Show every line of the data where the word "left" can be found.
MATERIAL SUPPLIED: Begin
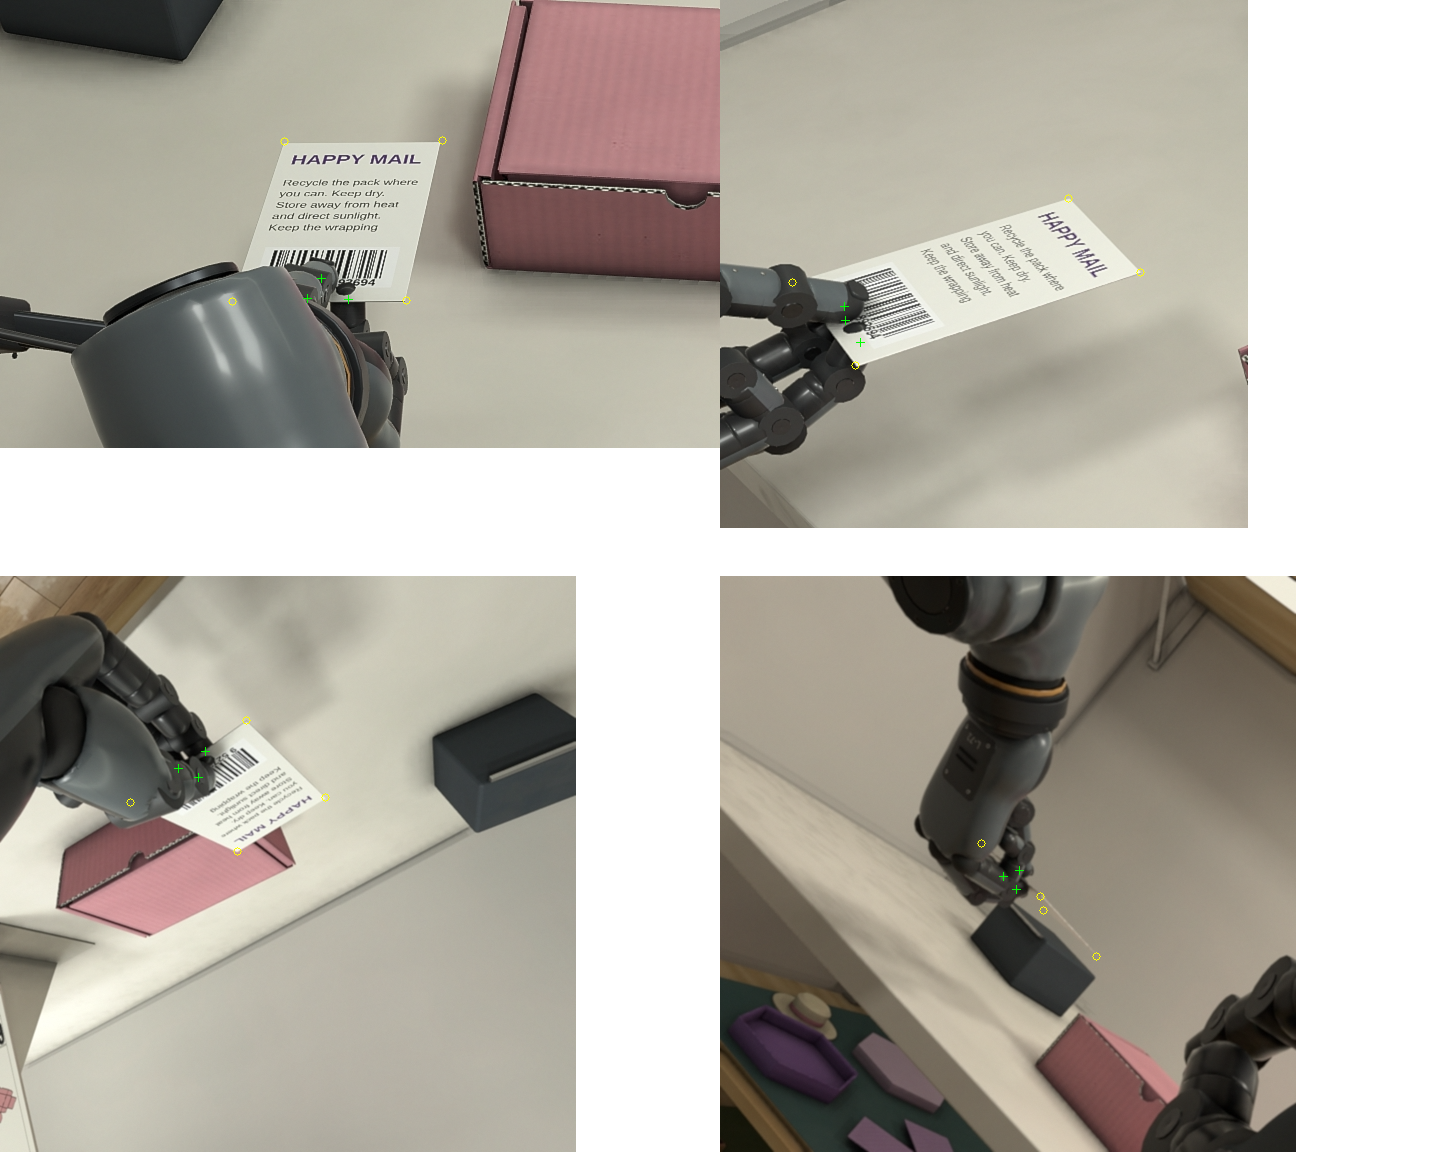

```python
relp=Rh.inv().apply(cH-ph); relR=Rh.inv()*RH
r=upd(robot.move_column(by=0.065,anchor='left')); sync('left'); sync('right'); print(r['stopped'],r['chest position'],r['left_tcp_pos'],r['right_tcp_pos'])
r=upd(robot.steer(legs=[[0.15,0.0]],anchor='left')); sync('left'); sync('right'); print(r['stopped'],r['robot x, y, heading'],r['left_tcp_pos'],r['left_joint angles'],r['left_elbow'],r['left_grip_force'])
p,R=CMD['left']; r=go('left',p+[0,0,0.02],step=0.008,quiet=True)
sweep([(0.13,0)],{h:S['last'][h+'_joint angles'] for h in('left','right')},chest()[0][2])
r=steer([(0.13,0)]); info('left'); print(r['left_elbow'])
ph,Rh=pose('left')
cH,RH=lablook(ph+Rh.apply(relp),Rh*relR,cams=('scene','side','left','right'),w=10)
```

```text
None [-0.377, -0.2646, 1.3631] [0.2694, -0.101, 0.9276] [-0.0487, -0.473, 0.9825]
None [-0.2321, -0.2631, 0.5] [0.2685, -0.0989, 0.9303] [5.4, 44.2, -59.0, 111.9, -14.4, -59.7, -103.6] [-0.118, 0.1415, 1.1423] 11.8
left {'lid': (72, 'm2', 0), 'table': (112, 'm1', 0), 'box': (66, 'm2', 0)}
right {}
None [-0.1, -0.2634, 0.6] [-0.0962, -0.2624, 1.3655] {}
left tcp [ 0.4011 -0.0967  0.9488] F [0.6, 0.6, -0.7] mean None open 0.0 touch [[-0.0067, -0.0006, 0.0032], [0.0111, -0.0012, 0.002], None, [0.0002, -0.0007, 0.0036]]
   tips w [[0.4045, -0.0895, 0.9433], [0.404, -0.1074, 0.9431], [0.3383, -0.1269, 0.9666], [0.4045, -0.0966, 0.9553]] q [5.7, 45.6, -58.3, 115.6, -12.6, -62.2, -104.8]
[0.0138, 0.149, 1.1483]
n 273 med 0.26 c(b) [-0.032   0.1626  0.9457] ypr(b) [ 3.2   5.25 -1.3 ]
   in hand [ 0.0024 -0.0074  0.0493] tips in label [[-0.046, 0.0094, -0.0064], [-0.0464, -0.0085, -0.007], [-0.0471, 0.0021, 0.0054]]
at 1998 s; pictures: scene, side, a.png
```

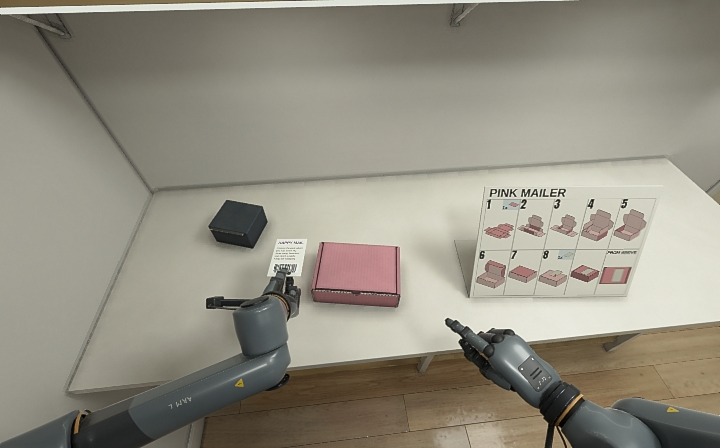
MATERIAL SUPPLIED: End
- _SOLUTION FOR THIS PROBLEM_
r=upd(robot.move_column(by=0.065,anchor='left')); sync('left'); sync('right'); print(r['stopped'],r['chest position'],r['left_tcp_pos'],r['right_tcp_pos'])
r=upd(robot.steer(legs=[[0.15,0.0]],anchor='left')); sync('left'); sync('right'); print(r['stopped'],r['robot x, y, heading'],r['left_tcp_pos'],r['left_joint angles'],r['left_elbow'],r['left_grip_force'])
p,R=CMD['left']; r=go('left',p+[0,0,0.02],step=0.008,quiet=True)
sweep([(0.13,0)],{h:S['last'][h+'_joint angles'] for h in('left','right')},chest()[0][2])
r=steer([(0.13,0)]); info('left'); print(r['left_elbow'])
ph,Rh=pose('left')
cH,RH=lablook(ph+Rh.apply(relp),Rh*relR,cams=('scene','side','left','right'),w=10)
left {'lid': (72, 'm2', 0), 'table': (112, 'm1', 0), 'box': (66, 'm2', 0)}
left tcp [ 0.4011 -0.0967  0.9488] F [0.6, 0.6, -0.7] mean None open 0.0 touch [[-0.0067, -0.0006, 0.0032], [0.0111, -0.0012, 0.002], None, [0.0002, -0.0007, 0.0036]]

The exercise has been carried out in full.